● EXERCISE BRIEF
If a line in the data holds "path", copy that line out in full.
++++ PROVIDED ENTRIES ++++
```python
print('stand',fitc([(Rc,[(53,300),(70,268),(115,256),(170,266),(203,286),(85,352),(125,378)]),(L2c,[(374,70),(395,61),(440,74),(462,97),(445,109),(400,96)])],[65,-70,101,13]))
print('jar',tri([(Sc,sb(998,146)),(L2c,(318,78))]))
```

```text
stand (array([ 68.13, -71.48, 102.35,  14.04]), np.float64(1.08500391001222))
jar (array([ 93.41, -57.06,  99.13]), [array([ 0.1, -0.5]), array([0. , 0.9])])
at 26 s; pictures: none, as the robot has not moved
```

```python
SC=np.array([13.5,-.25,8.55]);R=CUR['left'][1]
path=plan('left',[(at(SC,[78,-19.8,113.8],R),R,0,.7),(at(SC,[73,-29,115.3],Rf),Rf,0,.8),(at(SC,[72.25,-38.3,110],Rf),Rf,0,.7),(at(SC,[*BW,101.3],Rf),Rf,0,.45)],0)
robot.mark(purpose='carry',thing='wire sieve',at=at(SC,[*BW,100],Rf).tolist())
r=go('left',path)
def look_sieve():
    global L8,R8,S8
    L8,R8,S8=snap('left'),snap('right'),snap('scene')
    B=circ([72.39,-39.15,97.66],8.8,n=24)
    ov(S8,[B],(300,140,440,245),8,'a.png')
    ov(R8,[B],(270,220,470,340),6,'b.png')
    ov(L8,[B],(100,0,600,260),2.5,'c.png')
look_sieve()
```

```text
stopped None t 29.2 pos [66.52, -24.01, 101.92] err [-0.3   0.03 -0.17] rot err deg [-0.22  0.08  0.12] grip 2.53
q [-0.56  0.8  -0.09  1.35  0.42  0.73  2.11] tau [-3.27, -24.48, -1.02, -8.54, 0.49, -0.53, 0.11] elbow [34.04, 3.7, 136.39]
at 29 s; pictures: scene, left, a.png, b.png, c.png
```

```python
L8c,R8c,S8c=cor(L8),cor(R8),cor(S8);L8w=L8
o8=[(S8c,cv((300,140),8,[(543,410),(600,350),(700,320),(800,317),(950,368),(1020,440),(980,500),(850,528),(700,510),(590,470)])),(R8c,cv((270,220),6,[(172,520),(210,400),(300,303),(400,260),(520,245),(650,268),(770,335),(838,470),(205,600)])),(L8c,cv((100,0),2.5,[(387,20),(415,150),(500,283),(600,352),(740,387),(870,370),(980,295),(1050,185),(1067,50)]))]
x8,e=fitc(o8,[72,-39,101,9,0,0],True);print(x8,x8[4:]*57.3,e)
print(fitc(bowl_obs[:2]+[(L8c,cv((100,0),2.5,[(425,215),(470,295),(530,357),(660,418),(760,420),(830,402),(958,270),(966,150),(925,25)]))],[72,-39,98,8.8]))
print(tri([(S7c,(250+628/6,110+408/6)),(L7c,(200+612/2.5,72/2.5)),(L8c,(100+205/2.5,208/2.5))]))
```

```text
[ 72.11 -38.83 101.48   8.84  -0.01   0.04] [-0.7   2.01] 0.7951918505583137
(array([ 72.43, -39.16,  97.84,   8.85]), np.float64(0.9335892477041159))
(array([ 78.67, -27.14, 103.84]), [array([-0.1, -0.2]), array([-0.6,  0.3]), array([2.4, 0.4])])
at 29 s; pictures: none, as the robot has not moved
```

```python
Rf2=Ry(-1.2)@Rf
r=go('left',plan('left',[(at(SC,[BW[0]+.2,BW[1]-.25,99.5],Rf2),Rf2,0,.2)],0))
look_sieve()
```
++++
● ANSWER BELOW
path=plan('left',[(at(SC,[78,-19.8,113.8],R),R,0,.7),(at(SC,[73,-29,115.3],Rf),Rf,0,.8),(at(SC,[72.25,-38.3,110],Rf),Rf,0,.7),(at(SC,[*BW,101.3],Rf),Rf,0,.45)],0)
r=go('left',path)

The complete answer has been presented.